The matter at hand
In 2011, Lionel Adrés Messi Cuccittini (hereinafter: ‘Messi’) filed a European figurative trade mark registration containing his name in classes 9, 25 and 28. The Spanish trade mark holder, Jaime Masferrer Coma, filed a notice of opposition against the trade mark of Messi on the basis of his earlier European trade mark ‘MASSI’ which had been registered for identical goods. On 18 May 2012 the trade mark rights of ‘MASSI’ were transferred to an intervener J.M.-E.V.
In 2013, the Opposition Division of the EUIPO upheld the opposition for all the goods in question (paragraph 13). Also the Board of Appeal upheld the finding of the Opposition Division, in which they concluded that there was a likelihood of confusion between the marks due to the fact that the dominant elements of the marks at issue are almost identical visually and phonetically and that a conceptual differentiation will only be made by part of the relevant public.
The above led to the appeal of Messi before the General Court of the European Union for annulment of the decision of the EUIPO. The General Court considered that the reputation of Messi counteracted the visual and phonetic similarities between ‘MESSI’ and ‘MASSI” and excluded the likelihood of confusion. The EUIPO and J.M.-E.V. lodged appeals against the judgment of the General Court.
The judgment of the ECJ
In this matter, the ECJ dismisses both appeals of the EUIPO and J.M.-E.V. In doing so, the ECJ holds that the General Court did not err in considering the possible reputation of the person who is applying for the registration of his name as one of the relevant factors in assessing the likelihood of confusion, in so far that his reputation could be of influence to the public’s perception of the mark (see C-51/09 P Becker/Harman International Industries). Therefore the reputation of Messi is a relevant factor for the purpose of establishing a conceptual difference between the term ‘MESSI’ and the term ‘MASSI’.

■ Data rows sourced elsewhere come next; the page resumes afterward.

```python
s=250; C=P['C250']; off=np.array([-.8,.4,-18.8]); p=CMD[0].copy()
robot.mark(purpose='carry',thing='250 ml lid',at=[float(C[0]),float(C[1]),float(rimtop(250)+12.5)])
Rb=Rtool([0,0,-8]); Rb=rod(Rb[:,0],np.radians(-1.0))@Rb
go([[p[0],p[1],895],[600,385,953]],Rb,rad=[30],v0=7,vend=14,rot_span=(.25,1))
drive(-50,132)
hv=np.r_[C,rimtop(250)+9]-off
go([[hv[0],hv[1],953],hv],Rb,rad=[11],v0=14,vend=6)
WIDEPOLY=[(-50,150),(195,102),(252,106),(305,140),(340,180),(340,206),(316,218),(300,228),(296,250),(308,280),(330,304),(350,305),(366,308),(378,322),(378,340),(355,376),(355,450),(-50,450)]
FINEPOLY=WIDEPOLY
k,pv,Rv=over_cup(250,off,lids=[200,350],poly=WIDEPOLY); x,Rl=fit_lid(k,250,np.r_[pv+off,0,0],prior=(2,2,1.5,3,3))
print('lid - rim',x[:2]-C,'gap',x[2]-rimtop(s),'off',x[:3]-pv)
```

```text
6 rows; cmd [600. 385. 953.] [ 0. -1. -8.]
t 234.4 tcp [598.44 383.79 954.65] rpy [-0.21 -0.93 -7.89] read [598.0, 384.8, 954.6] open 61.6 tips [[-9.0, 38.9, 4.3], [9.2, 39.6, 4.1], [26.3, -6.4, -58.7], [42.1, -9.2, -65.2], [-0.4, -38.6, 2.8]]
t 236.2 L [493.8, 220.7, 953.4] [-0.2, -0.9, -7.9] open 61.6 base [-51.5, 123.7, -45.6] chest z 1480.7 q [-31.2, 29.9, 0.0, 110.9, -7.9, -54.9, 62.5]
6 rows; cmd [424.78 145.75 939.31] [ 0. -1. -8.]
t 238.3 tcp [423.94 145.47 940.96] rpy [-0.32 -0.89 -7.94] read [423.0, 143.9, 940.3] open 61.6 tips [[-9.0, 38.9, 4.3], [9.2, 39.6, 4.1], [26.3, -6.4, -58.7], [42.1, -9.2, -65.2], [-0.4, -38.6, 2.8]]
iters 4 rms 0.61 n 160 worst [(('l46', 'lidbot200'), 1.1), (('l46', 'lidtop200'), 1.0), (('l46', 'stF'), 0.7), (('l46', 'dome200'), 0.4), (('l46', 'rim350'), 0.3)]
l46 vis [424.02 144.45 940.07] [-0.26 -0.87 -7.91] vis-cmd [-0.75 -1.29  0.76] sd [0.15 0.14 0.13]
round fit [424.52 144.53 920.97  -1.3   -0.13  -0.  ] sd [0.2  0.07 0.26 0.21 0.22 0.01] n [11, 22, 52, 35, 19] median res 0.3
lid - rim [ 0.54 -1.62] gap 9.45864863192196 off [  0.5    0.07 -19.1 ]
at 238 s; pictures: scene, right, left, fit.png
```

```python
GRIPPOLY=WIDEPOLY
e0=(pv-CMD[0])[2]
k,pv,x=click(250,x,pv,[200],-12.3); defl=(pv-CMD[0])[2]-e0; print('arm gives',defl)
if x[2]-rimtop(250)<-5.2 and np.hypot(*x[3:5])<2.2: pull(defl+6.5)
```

Furthermore, the ECJ dismisses the argument of J.M.-E.V. that the General Court has erred in law basing itself on facts and evidence produced for the first time before the Court of First instance. The ECJ observes that the reputation of Messi has already been an issue in the proceedings in the context of the overall assessment of the likelihood of confusion, within the meaning of Article 8(1)(b) of Trade Mark Regulation 207/2009, and in particular as regards the possibility that the conceptual differences between the sign at issue neutralise the visual and phonetic similarities of those signs. The court in First Instance under appeal, reiterated the view that the reputation of the football player Messi is such that it is not possible that, in the absence of concrete indications to the contrary, that the average consumer confronted with the sign MESSI disregards the meaning of that sign as referring to the name of the famous football player and perceives it primarily as a trade mark, among others, for such goods. Moreover, the ECJ recalls that the merely stating of well-known facts cannot be regarded as new (C-88/11 P Electronics/OHIM) (paragraph 73).
Lastly, the ECJ considers that the argument of J.M.-E.V to the effect that the General Court could not rely on the case law of de ECJ in C-361/04 P Picasso and others v. Commission of the European Communities, is based on a misreading of the judgment. After having noticed that the signs are conceptually different, the General Court was entitled to apply the case-law.